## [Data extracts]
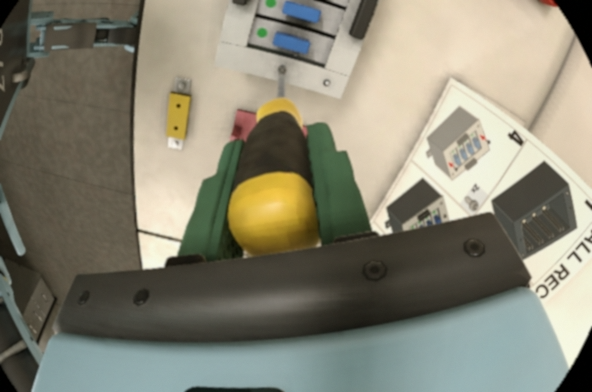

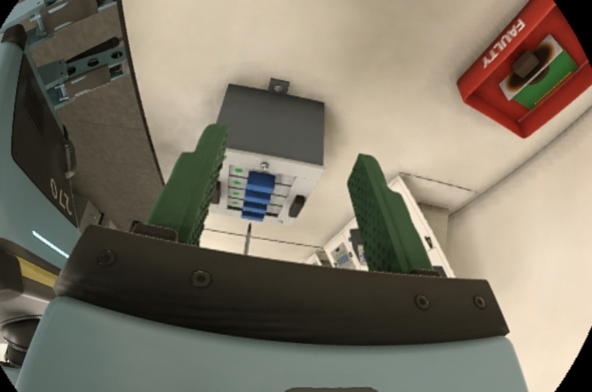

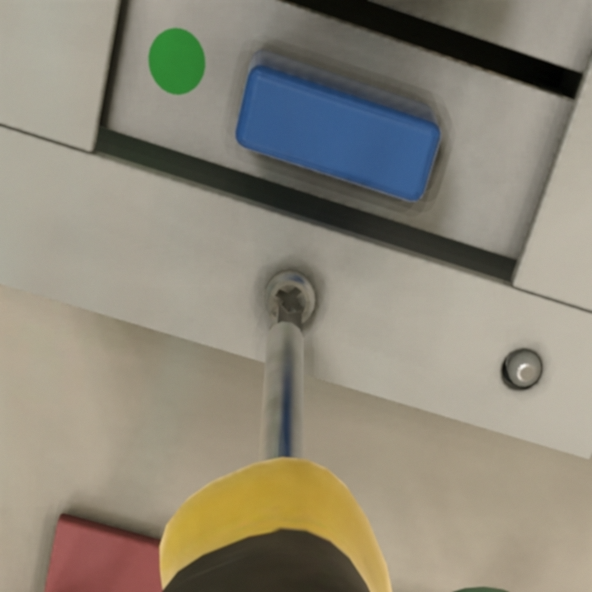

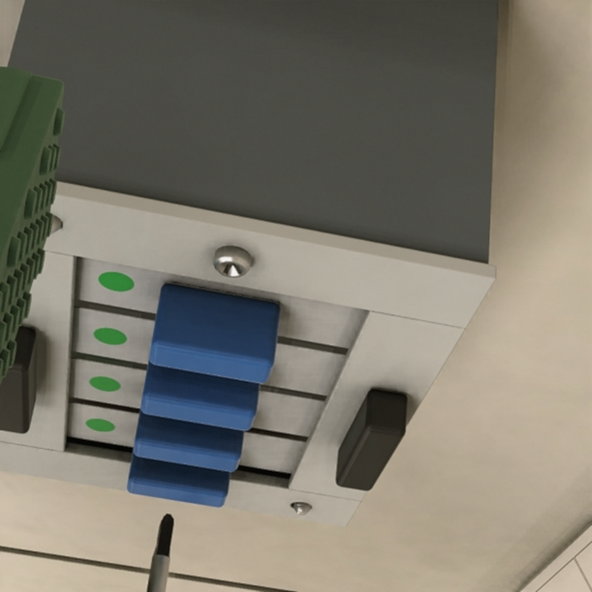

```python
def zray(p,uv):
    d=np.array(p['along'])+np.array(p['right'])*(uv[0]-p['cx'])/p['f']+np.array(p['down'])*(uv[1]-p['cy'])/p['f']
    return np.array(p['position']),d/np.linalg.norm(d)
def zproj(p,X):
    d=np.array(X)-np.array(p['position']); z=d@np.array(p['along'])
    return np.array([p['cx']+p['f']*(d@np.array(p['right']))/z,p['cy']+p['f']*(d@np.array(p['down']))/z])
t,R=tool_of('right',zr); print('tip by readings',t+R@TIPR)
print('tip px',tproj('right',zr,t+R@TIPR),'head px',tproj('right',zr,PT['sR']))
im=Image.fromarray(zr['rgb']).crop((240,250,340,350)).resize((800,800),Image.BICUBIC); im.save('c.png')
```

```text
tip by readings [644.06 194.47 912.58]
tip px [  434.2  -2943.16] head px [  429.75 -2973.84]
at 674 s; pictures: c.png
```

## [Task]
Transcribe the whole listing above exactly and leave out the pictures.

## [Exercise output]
```python
def zray(p,uv):
    d=np.array(p['along'])+np.array(p['right'])*(uv[0]-p['cx'])/p['f']+np.array(p['down'])*(uv[1]-p['cy'])/p['f']
    return np.array(p['position']),d/np.linalg.norm(d)
def zproj(p,X):
    d=np.array(X)-np.array(p['position']); z=d@np.array(p['along'])
    return np.array([p['cx']+p['f']*(d@np.array(p['right']))/z,p['cy']+p['f']*(d@np.array(p['down']))/z])
t,R=tool_of('right',zr); print('tip by readings',t+R@TIPR)
print('tip px',tproj('right',zr,t+R@TIPR),'head px',tproj('right',zr,PT['sR']))
im=Image.fromarray(zr['rgb']).crop((240,250,340,350)).resize((800,800),Image.BICUBIC); im.save('c.png')
```

```text
tip by readings [644.06 194.47 912.58]
tip px [  434.2  -2943.16] head px [  429.75 -2973.84]
at 674 s; pictures: c.png
```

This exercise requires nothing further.